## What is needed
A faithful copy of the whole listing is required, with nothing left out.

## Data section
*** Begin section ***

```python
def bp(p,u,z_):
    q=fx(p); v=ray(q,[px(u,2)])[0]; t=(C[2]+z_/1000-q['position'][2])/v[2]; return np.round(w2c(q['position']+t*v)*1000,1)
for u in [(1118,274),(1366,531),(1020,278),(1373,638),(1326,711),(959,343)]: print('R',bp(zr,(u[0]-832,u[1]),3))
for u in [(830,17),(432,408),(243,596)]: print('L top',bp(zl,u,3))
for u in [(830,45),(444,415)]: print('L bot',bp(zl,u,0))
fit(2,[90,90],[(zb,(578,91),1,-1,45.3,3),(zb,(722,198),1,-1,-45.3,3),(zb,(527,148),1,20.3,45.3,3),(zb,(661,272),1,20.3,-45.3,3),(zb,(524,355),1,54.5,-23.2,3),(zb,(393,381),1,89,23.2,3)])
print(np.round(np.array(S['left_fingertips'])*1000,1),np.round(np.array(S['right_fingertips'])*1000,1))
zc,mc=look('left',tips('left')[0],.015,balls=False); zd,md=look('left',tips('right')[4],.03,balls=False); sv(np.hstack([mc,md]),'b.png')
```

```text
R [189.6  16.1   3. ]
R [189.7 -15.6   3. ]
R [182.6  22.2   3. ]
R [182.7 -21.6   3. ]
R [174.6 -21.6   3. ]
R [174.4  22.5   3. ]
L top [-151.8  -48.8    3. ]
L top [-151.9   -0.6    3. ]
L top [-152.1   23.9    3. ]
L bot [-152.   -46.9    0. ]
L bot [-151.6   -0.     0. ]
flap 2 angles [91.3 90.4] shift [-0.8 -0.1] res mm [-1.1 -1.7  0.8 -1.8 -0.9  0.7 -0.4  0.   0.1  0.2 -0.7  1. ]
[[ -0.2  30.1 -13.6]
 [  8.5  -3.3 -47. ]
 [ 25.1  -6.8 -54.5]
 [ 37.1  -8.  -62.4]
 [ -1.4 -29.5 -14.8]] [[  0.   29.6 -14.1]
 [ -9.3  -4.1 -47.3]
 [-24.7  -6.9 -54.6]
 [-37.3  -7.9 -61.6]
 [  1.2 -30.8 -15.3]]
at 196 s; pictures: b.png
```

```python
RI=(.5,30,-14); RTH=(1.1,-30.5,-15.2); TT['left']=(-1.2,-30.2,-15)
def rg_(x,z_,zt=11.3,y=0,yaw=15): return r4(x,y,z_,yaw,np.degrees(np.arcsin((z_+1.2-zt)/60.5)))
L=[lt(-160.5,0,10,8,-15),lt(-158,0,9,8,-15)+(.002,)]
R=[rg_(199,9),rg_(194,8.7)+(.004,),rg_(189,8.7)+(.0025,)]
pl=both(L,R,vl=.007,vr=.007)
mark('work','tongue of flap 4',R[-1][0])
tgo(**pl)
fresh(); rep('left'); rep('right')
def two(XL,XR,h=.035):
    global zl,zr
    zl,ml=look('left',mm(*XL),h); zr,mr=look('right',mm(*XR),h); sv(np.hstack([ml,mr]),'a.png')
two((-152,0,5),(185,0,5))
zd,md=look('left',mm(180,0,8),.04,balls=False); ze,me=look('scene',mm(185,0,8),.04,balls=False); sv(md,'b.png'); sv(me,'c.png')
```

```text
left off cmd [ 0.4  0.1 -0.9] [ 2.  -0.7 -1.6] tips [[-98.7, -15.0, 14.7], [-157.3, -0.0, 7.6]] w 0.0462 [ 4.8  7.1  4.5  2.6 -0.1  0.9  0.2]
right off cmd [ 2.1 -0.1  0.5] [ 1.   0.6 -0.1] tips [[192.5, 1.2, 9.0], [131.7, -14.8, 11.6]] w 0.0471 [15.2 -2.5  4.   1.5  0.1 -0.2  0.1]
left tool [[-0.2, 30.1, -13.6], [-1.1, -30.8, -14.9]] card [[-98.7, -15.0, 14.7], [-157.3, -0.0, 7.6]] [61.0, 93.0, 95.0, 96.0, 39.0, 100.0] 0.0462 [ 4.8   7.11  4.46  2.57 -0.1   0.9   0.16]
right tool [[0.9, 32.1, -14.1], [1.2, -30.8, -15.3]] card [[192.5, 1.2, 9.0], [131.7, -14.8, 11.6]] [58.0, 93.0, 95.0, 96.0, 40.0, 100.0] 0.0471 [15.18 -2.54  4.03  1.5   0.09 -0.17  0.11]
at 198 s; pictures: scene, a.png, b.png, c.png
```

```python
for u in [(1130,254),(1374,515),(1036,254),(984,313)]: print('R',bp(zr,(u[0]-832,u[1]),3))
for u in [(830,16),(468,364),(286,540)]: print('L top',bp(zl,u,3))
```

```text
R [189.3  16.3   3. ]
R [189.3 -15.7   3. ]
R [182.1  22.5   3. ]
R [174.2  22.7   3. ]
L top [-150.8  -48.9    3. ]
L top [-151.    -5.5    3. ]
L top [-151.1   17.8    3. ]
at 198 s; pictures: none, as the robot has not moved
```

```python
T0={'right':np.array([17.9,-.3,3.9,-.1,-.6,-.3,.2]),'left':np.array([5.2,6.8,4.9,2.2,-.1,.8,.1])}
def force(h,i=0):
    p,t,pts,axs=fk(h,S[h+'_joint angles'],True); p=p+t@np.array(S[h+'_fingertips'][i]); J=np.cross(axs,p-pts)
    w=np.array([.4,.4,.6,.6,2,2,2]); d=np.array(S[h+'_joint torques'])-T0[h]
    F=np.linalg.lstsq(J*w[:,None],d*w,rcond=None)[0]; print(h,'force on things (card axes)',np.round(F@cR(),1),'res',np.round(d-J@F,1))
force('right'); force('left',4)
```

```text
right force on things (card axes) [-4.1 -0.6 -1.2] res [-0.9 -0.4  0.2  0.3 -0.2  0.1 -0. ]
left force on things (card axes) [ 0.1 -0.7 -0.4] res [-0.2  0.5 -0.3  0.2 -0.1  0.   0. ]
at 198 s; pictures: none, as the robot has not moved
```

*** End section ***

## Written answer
```python
def bp(p,u,z_):
    q=fx(p); v=ray(q,[px(u,2)])[0]; t=(C[2]+z_/1000-q['position'][2])/v[2]; return np.round(w2c(q['position']+t*v)*1000,1)
for u in [(1118,274),(1366,531),(1020,278),(1373,638),(1326,711),(959,343)]: print('R',bp(zr,(u[0]-832,u[1]),3))
for u in [(830,17),(432,408),(243,596)]: print('L top',bp(zl,u,3))
for u in [(830,45),(444,415)]: print('L bot',bp(zl,u,0))
fit(2,[90,90],[(zb,(578,91),1,-1,45.3,3),(zb,(722,198),1,-1,-45.3,3),(zb,(527,148),1,20.3,45.3,3),(zb,(661,272),1,20.3,-45.3,3),(zb,(524,355),1,54.5,-23.2,3),(zb,(393,381),1,89,23.2,3)])
print(np.round(np.array(S['left_fingertips'])*1000,1),np.round(np.array(S['right_fingertips'])*1000,1))
zc,mc=look('left',tips('left')[0],.015,balls=False); zd,md=look('left',tips('right')[4],.03,balls=False); sv(np.hstack([mc,md]),'b.png')
```

```text
R [189.6  16.1   3. ]
R [189.7 -15.6   3. ]
R [182.6  22.2   3. ]
R [182.7 -21.6   3. ]
R [174.6 -21.6   3. ]
R [174.4  22.5   3. ]
L top [-151.8  -48.8    3. ]
L top [-151.9   -0.6    3. ]
L top [-152.1   23.9    3. ]
L bot [-152.   -46.9    0. ]
L bot [-151.6   -0.     0. ]
flap 2 angles [91.3 90.4] shift [-0.8 -0.1] res mm [-1.1 -1.7  0.8 -1.8 -0.9  0.7 -0.4  0.   0.1  0.2 -0.7  1. ]
[[ -0.2  30.1 -13.6]
 [  8.5  -3.3 -47. ]
 [ 25.1  -6.8 -54.5]
 [ 37.1  -8.  -62.4]
 [ -1.4 -29.5 -14.8]] [[  0.   29.6 -14.1]
 [ -9.3  -4.1 -47.3]
 [-24.7  -6.9 -54.6]
 [-37.3  -7.9 -61.6]
 [  1.2 -30.8 -15.3]]
at 196 s; pictures: b.png
```

```python
RI=(.5,30,-14); RTH=(1.1,-30.5,-15.2); TT['left']=(-1.2,-30.2,-15)
def rg_(x,z_,zt=11.3,y=0,yaw=15): return r4(x,y,z_,yaw,np.degrees(np.arcsin((z_+1.2-zt)/60.5)))
L=[lt(-160.5,0,10,8,-15),lt(-158,0,9,8,-15)+(.002,)]
R=[rg_(199,9),rg_(194,8.7)+(.004,),rg_(189,8.7)+(.0025,)]
pl=both(L,R,vl=.007,vr=.007)
mark('work','tongue of flap 4',R[-1][0])
tgo(**pl)
fresh(); rep('left'); rep('right')
def two(XL,XR,h=.035):
    global zl,zr
    zl,ml=look('left',mm(*XL),h); zr,mr=look('right',mm(*XR),h); sv(np.hstack([ml,mr]),'a.png')
two((-152,0,5),(185,0,5))
zd,md=look('left',mm(180,0,8),.04,balls=False); ze,me=look('scene',mm(185,0,8),.04,balls=False); sv(md,'b.png'); sv(me,'c.png')
```

```text
left off cmd [ 0.4  0.1 -0.9] [ 2.  -0.7 -1.6] tips [[-98.7, -15.0, 14.7], [-157.3, -0.0, 7.6]] w 0.0462 [ 4.8  7.1  4.5  2.6 -0.1  0.9  0.2]
right off cmd [ 2.1 -0.1  0.5] [ 1.   0.6 -0.1] tips [[192.5, 1.2, 9.0], [131.7, -14.8, 11.6]] w 0.0471 [15.2 -2.5  4.   1.5  0.1 -0.2  0.1]
left tool [[-0.2, 30.1, -13.6], [-1.1, -30.8, -14.9]] card [[-98.7, -15.0, 14.7], [-157.3, -0.0, 7.6]] [61.0, 93.0, 95.0, 96.0, 39.0, 100.0] 0.0462 [ 4.8   7.11  4.46  2.57 -0.1   0.9   0.16]
right tool [[0.9, 32.1, -14.1], [1.2, -30.8, -15.3]] card [[192.5, 1.2, 9.0], [131.7, -14.8, 11.6]] [58.0, 93.0, 95.0, 96.0, 40.0, 100.0] 0.0471 [15.18 -2.54  4.03  1.5   0.09 -0.17  0.11]
at 198 s; pictures: scene, a.png, b.png, c.png
```

```python
for u in [(1130,254),(1374,515),(1036,254),(984,313)]: print('R',bp(zr,(u[0]-832,u[1]),3))
for u in [(830,16),(468,364),(286,540)]: print('L top',bp(zl,u,3))
```

```text
R [189.3  16.3   3. ]
R [189.3 -15.7   3. ]
R [182.1  22.5   3. ]
R [174.2  22.7   3. ]
L top [-150.8  -48.9    3. ]
L top [-151.    -5.5    3. ]
L top [-151.1   17.8    3. ]
at 198 s; pictures: none, as the robot has not moved
```

```python
T0={'right':np.array([17.9,-.3,3.9,-.1,-.6,-.3,.2]),'left':np.array([5.2,6.8,4.9,2.2,-.1,.8,.1])}
def force(h,i=0):
    p,t,pts,axs=fk(h,S[h+'_joint angles'],True); p=p+t@np.array(S[h+'_fingertips'][i]); J=np.cross(axs,p-pts)
    w=np.array([.4,.4,.6,.6,2,2,2]); d=np.array(S[h+'_joint torques'])-T0[h]
    F=np.linalg.lstsq(J*w[:,None],d*w,rcond=None)[0]; print(h,'force on things (card axes)',np.round(F@cR(),1),'res',np.round(d-J@F,1))
force('right'); force('left',4)
```

```text
right force on things (card axes) [-4.1 -0.6 -1.2] res [-0.9 -0.4  0.2  0.3 -0.2  0.1 -0. ]
left force on things (card axes) [ 0.1 -0.7 -0.4] res [-0.2  0.5 -0.3  0.2 -0.1  0.   0. ]
at 198 s; pictures: none, as the robot has not moved
```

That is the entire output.